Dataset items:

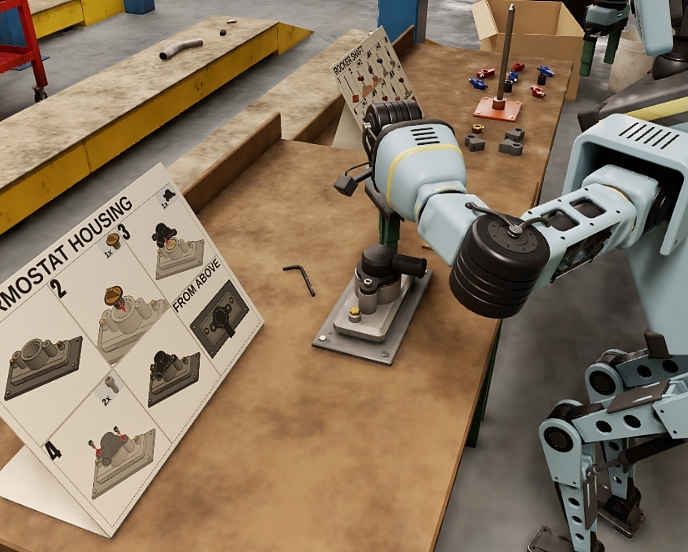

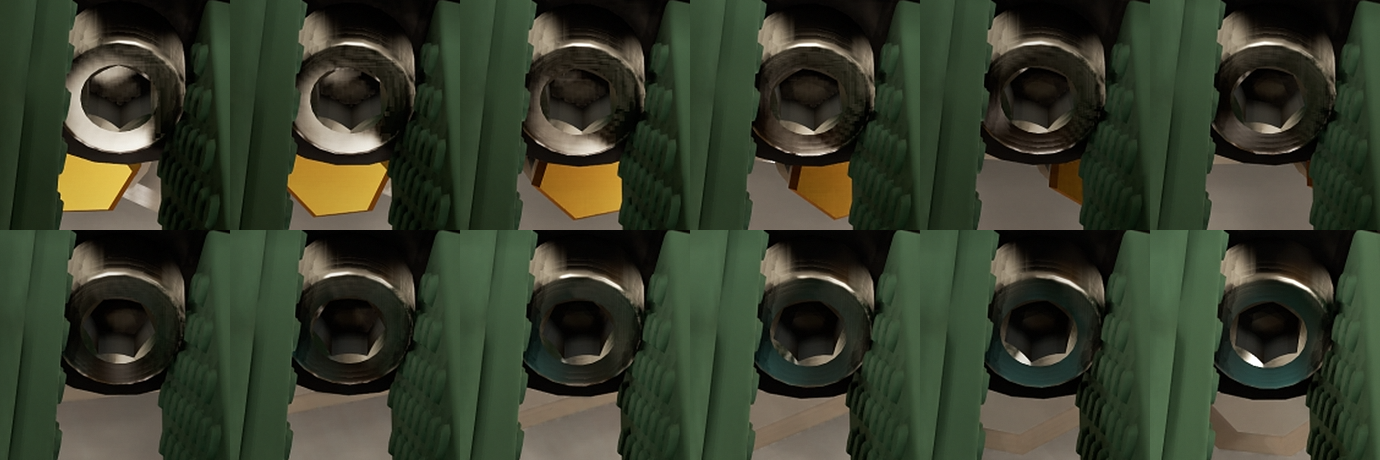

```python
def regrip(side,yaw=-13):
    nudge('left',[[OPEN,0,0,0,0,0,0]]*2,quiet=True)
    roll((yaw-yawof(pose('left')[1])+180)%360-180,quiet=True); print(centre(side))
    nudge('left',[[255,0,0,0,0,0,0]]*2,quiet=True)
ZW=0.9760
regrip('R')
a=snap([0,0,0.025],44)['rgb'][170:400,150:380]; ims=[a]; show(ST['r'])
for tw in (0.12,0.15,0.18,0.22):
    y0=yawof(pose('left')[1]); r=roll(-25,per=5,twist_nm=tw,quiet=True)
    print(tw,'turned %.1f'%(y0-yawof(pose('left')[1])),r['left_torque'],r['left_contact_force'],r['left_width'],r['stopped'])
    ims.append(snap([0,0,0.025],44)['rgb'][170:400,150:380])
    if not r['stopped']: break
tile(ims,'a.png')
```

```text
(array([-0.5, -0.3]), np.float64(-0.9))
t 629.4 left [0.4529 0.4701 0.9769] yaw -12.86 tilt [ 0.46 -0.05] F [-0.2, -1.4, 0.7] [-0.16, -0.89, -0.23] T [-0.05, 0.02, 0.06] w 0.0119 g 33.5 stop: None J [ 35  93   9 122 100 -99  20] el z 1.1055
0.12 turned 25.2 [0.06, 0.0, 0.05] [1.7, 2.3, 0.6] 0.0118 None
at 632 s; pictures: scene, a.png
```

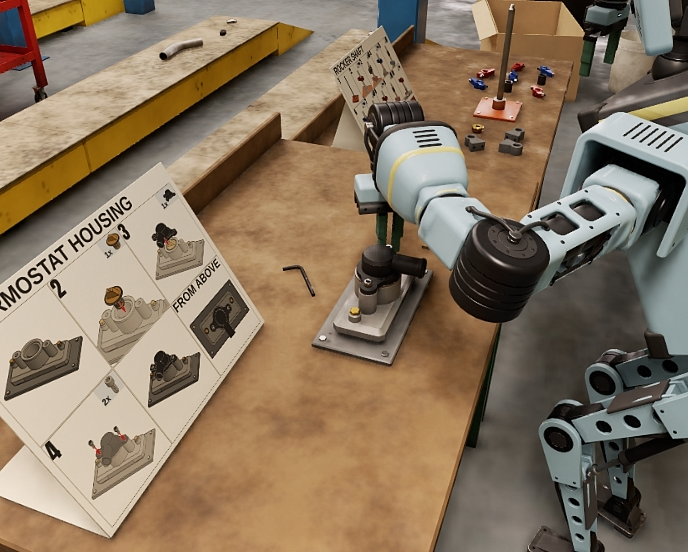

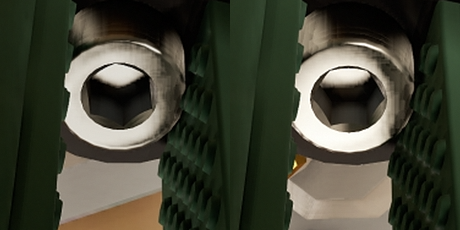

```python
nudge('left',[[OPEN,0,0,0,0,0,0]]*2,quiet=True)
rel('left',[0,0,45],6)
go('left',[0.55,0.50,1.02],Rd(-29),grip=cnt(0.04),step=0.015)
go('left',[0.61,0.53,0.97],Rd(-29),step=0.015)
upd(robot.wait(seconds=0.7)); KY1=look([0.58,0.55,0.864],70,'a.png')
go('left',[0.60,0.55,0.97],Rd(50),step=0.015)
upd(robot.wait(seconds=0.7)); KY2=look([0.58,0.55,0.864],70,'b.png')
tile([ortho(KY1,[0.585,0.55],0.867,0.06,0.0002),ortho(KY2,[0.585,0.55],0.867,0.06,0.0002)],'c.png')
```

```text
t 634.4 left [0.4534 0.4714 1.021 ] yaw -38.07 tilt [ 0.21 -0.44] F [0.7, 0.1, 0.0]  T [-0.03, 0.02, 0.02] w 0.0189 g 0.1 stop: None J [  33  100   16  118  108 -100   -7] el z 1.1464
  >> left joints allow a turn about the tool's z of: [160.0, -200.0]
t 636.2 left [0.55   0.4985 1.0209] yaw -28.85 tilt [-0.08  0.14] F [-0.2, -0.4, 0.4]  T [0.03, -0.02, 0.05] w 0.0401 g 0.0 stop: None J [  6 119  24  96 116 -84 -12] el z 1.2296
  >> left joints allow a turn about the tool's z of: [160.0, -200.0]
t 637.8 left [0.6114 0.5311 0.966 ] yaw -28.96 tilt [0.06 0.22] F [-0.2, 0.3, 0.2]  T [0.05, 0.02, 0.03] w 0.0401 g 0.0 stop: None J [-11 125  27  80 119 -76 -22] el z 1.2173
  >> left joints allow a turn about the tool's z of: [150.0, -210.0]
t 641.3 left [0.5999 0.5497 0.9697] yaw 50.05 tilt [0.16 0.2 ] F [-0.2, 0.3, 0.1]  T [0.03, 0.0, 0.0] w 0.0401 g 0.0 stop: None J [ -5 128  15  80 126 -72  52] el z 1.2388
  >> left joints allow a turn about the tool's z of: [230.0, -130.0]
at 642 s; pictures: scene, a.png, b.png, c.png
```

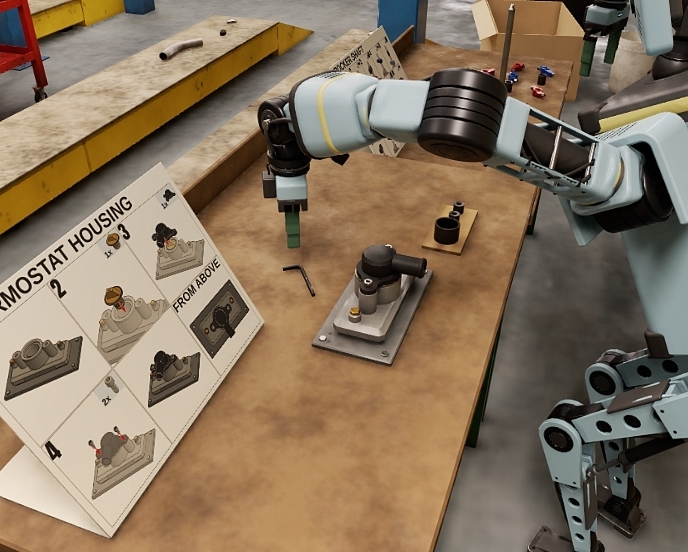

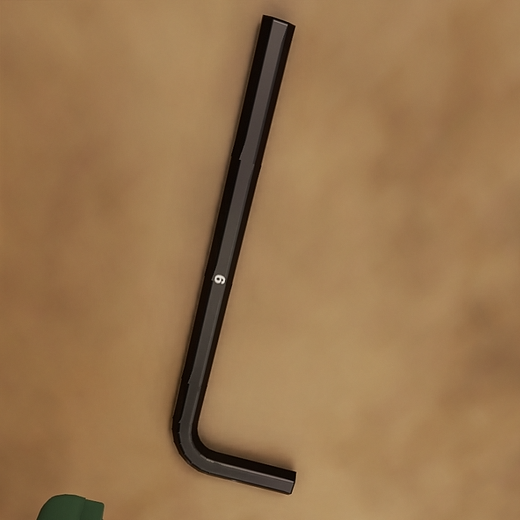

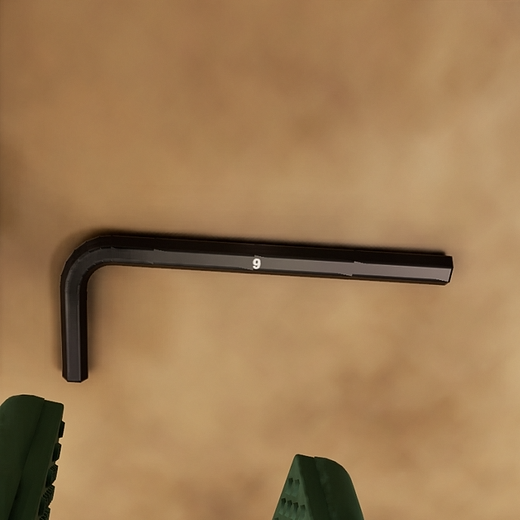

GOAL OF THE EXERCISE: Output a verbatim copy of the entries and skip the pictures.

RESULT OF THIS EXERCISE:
```python
def regrip(side,yaw=-13):
    nudge('left',[[OPEN,0,0,0,0,0,0]]*2,quiet=True)
    roll((yaw-yawof(pose('left')[1])+180)%360-180,quiet=True); print(centre(side))
    nudge('left',[[255,0,0,0,0,0,0]]*2,quiet=True)
ZW=0.9760
regrip('R')
a=snap([0,0,0.025],44)['rgb'][170:400,150:380]; ims=[a]; show(ST['r'])
for tw in (0.12,0.15,0.18,0.22):
    y0=yawof(pose('left')[1]); r=roll(-25,per=5,twist_nm=tw,quiet=True)
    print(tw,'turned %.1f'%(y0-yawof(pose('left')[1])),r['left_torque'],r['left_contact_force'],r['left_width'],r['stopped'])
    ims.append(snap([0,0,0.025],44)['rgb'][170:400,150:380])
    if not r['stopped']: break
tile(ims,'a.png')
```

```text
(array([-0.5, -0.3]), np.float64(-0.9))
t 629.4 left [0.4529 0.4701 0.9769] yaw -12.86 tilt [ 0.46 -0.05] F [-0.2, -1.4, 0.7] [-0.16, -0.89, -0.23] T [-0.05, 0.02, 0.06] w 0.0119 g 33.5 stop: None J [ 35  93   9 122 100 -99  20] el z 1.1055
0.12 turned 25.2 [0.06, 0.0, 0.05] [1.7, 2.3, 0.6] 0.0118 None
at 632 s; pictures: scene, a.png
```



```python
nudge('left',[[OPEN,0,0,0,0,0,0]]*2,quiet=True)
rel('left',[0,0,45],6)
go('left',[0.55,0.50,1.02],Rd(-29),grip=cnt(0.04),step=0.015)
go('left',[0.61,0.53,0.97],Rd(-29),step=0.015)
upd(robot.wait(seconds=0.7)); KY1=look([0.58,0.55,0.864],70,'a.png')
go('left',[0.60,0.55,0.97],Rd(50),step=0.015)
upd(robot.wait(seconds=0.7)); KY2=look([0.58,0.55,0.864],70,'b.png')
tile([ortho(KY1,[0.585,0.55],0.867,0.06,0.0002),ortho(KY2,[0.585,0.55],0.867,0.06,0.0002)],'c.png')
```

```text
t 634.4 left [0.4534 0.4714 1.021 ] yaw -38.07 tilt [ 0.21 -0.44] F [0.7, 0.1, 0.0]  T [-0.03, 0.02, 0.02] w 0.0189 g 0.1 stop: None J [  33  100   16  118  108 -100   -7] el z 1.1464
  >> left joints allow a turn about the tool's z of: [160.0, -200.0]
t 636.2 left [0.55   0.4985 1.0209] yaw -28.85 tilt [-0.08  0.14] F [-0.2, -0.4, 0.4]  T [0.03, -0.02, 0.05] w 0.0401 g 0.0 stop: None J [  6 119  24  96 116 -84 -12] el z 1.2296
  >> left joints allow a turn about the tool's z of: [160.0, -200.0]
t 637.8 left [0.6114 0.5311 0.966 ] yaw -28.96 tilt [0.06 0.22] F [-0.2, 0.3, 0.2]  T [0.05, 0.02, 0.03] w 0.0401 g 0.0 stop: None J [-11 125  27  80 119 -76 -22] el z 1.2173
  >> left joints allow a turn about the tool's z of: [150.0, -210.0]
t 641.3 left [0.5999 0.5497 0.9697] yaw 50.05 tilt [0.16 0.2 ] F [-0.2, 0.3, 0.1]  T [0.03, 0.0, 0.0] w 0.0401 g 0.0 stop: None J [ -5 128  15  80 126 -72  52] el z 1.2388
  >> left joints allow a turn about the tool's z of: [230.0, -130.0]
at 642 s; pictures: scene, a.png, b.png, c.png
```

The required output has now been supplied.